Here we have a few tips to aid you in your pursuit of the perfect butterfly image this summer.
1. Where To Go?
Meadows with wildflowers growing in abundance are great places for photographing butterflies but please don’t trespass on other people’s property. You could also visit one of the many nature reserves or public gardens found right across the UK.
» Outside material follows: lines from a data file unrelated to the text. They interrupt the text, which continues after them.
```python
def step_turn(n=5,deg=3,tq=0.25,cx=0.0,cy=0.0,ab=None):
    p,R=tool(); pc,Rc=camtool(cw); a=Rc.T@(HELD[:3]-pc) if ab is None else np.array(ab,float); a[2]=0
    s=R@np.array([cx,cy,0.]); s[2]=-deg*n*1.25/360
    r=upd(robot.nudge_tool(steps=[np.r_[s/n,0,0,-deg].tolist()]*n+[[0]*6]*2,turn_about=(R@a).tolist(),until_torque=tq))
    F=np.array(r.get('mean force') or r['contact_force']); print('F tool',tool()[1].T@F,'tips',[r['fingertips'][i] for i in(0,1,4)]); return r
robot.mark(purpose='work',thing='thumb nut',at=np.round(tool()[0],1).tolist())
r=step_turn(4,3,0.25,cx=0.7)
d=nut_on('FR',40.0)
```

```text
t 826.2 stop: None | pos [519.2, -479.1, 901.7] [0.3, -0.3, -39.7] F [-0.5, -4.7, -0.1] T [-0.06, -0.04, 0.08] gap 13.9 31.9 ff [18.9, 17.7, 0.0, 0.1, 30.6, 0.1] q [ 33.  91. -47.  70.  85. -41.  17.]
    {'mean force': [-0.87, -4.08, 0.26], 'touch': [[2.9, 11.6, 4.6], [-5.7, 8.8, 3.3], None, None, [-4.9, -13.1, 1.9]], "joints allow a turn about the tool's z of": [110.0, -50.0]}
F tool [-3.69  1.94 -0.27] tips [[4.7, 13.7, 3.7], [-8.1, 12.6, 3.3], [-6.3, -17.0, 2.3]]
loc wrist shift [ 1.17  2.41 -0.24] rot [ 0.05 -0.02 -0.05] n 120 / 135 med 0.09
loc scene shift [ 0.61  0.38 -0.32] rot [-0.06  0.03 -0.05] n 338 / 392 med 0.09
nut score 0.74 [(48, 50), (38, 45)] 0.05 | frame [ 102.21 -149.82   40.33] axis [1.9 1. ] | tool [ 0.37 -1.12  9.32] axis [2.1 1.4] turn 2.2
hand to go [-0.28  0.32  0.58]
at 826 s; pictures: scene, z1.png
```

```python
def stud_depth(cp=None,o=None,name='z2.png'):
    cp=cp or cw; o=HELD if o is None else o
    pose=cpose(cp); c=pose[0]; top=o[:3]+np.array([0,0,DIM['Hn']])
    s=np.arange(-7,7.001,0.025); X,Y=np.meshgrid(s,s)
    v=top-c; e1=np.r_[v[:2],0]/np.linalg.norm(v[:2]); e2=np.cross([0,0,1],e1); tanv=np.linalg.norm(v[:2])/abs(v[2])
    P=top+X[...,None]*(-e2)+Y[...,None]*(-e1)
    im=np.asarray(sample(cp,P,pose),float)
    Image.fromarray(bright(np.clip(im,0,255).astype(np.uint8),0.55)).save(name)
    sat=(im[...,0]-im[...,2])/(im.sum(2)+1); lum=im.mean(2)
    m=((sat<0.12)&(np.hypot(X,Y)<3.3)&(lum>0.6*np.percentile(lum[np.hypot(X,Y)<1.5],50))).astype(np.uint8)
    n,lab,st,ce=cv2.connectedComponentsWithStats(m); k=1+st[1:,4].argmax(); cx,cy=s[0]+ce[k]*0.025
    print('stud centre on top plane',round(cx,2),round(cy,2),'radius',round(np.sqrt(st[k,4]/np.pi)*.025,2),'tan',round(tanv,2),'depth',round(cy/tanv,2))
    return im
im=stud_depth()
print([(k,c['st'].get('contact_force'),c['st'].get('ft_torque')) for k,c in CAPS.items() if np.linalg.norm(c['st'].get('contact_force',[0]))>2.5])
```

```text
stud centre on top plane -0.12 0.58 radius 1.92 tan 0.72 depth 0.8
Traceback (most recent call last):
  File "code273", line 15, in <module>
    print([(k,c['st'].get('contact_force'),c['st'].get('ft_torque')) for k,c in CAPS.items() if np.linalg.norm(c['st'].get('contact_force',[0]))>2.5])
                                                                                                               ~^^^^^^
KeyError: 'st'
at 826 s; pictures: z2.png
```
If you can’t get out and about to photograph butterflies it’s worth growing plants in your garden or window boxes etc. that will attract butterflies. These include Aubrieta, Buddleia, Primrose, Honeysuckle, Lavender, Lilac, Marigold, Phlox, Mint, and Thyme. Get to know which plants caterpillars feed upon, too, as you can plant them in your garden or look out for them on your travels.
2. Buy A Guide
A butterfly guide book can be very useful in identifying the species whilst out in the field. Occasionally, you may come across a species which is rare or not even native to the UK, it’s handy to know if you have spotted a rare species or even one in decline so you can report your sighting. Of course, you can also use the internet once back home for your research.
3. Time Of Day
The best time of day to maximise your chances of photographing butterflies will be early morning or in the evening as they don’t move around as quickly. At these times, you may even be lucky enough to see one emerging or covered in dew which can make for that extra special photograph.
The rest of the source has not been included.